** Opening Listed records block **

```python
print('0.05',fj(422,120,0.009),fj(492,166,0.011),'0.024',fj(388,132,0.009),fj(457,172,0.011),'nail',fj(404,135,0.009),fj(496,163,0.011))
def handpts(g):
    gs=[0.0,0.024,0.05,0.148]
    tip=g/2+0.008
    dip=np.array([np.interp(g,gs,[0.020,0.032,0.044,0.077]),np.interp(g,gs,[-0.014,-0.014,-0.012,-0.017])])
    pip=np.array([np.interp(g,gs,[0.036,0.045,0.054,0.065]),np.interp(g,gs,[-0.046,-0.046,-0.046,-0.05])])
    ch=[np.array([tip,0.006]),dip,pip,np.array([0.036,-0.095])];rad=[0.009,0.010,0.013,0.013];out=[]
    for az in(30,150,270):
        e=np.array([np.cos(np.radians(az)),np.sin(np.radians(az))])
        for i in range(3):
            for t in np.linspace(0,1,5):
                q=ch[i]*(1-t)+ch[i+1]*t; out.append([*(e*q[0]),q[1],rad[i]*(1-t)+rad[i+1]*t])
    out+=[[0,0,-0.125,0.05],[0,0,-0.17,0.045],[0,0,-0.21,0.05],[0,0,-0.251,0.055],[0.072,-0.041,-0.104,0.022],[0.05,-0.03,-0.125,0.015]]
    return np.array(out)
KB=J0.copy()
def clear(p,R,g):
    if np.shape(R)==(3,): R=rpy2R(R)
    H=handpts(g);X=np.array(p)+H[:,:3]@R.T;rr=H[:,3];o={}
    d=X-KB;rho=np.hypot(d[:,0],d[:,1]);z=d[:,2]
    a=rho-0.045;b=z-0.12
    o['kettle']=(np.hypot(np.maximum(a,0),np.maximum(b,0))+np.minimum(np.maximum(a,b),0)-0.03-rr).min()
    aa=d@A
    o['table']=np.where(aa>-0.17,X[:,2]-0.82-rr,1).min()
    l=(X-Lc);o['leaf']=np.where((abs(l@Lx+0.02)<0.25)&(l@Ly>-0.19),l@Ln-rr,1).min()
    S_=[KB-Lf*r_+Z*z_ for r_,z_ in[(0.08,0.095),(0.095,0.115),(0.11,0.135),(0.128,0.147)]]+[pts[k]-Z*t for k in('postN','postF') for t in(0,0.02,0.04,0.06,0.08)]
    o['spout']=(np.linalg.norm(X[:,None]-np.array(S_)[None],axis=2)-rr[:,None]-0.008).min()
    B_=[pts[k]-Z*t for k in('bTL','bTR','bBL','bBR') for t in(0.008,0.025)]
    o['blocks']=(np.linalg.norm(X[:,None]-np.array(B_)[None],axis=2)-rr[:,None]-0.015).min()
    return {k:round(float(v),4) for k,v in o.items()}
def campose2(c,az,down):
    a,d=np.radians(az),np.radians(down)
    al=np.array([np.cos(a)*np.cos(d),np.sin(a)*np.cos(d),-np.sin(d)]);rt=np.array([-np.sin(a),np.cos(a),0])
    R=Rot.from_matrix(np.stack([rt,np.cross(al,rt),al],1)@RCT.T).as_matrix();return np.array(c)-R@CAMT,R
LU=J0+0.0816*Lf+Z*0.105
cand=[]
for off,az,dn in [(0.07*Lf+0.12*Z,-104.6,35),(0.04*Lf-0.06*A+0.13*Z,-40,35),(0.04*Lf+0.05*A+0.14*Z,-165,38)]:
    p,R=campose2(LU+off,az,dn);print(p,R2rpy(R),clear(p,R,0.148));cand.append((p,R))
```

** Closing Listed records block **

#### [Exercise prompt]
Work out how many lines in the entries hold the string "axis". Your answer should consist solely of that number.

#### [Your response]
2